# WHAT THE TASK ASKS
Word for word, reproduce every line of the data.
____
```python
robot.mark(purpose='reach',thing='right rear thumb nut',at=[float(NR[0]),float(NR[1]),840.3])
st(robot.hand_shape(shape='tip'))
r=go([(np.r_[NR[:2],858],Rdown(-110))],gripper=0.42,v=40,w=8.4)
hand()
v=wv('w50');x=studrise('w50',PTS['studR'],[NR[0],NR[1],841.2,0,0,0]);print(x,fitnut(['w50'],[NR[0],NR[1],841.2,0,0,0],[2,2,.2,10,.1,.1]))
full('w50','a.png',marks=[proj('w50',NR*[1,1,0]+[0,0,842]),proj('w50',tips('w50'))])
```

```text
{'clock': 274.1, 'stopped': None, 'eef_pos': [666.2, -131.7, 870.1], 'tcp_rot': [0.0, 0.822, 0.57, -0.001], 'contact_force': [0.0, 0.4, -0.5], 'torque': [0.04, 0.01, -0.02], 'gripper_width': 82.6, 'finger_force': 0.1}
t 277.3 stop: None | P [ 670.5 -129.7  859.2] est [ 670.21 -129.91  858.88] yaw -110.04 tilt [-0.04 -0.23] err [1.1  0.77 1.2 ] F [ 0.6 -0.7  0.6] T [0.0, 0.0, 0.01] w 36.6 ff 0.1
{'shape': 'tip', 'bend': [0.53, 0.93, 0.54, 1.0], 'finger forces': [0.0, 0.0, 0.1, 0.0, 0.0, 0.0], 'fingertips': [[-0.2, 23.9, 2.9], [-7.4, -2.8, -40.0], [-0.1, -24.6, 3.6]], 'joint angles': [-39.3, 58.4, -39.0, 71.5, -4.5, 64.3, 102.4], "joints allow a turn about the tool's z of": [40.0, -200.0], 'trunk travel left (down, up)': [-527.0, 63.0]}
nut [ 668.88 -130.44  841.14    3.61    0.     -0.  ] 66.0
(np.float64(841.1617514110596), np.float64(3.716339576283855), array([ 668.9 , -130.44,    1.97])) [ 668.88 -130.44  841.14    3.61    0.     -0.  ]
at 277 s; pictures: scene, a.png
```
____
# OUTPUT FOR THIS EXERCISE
```python
robot.mark(purpose='reach',thing='right rear thumb nut',at=[float(NR[0]),float(NR[1]),840.3])
st(robot.hand_shape(shape='tip'))
r=go([(np.r_[NR[:2],858],Rdown(-110))],gripper=0.42,v=40,w=8.4)
hand()
v=wv('w50');x=studrise('w50',PTS['studR'],[NR[0],NR[1],841.2,0,0,0]);print(x,fitnut(['w50'],[NR[0],NR[1],841.2,0,0,0],[2,2,.2,10,.1,.1]))
full('w50','a.png',marks=[proj('w50',NR*[1,1,0]+[0,0,842]),proj('w50',tips('w50'))])
```

```text
{'clock': 274.1, 'stopped': None, 'eef_pos': [666.2, -131.7, 870.1], 'tcp_rot': [0.0, 0.822, 0.57, -0.001], 'contact_force': [0.0, 0.4, -0.5], 'torque': [0.04, 0.01, -0.02], 'gripper_width': 82.6, 'finger_force': 0.1}
t 277.3 stop: None | P [ 670.5 -129.7  859.2] est [ 670.21 -129.91  858.88] yaw -110.04 tilt [-0.04 -0.23] err [1.1  0.77 1.2 ] F [ 0.6 -0.7  0.6] T [0.0, 0.0, 0.01] w 36.6 ff 0.1
{'shape': 'tip', 'bend': [0.53, 0.93, 0.54, 1.0], 'finger forces': [0.0, 0.0, 0.1, 0.0, 0.0, 0.0], 'fingertips': [[-0.2, 23.9, 2.9], [-7.4, -2.8, -40.0], [-0.1, -24.6, 3.6]], 'joint angles': [-39.3, 58.4, -39.0, 71.5, -4.5, 64.3, 102.4], "joints allow a turn about the tool's z of": [40.0, -200.0], 'trunk travel left (down, up)': [-527.0, 63.0]}
nut [ 668.88 -130.44  841.14    3.61    0.     -0.  ] 66.0
(np.float64(841.1617514110596), np.float64(3.716339576283855), array([ 668.9 , -130.44,    1.97])) [ 668.88 -130.44  841.14    3.61    0.     -0.  ]
at 277 s; pictures: scene, a.png
```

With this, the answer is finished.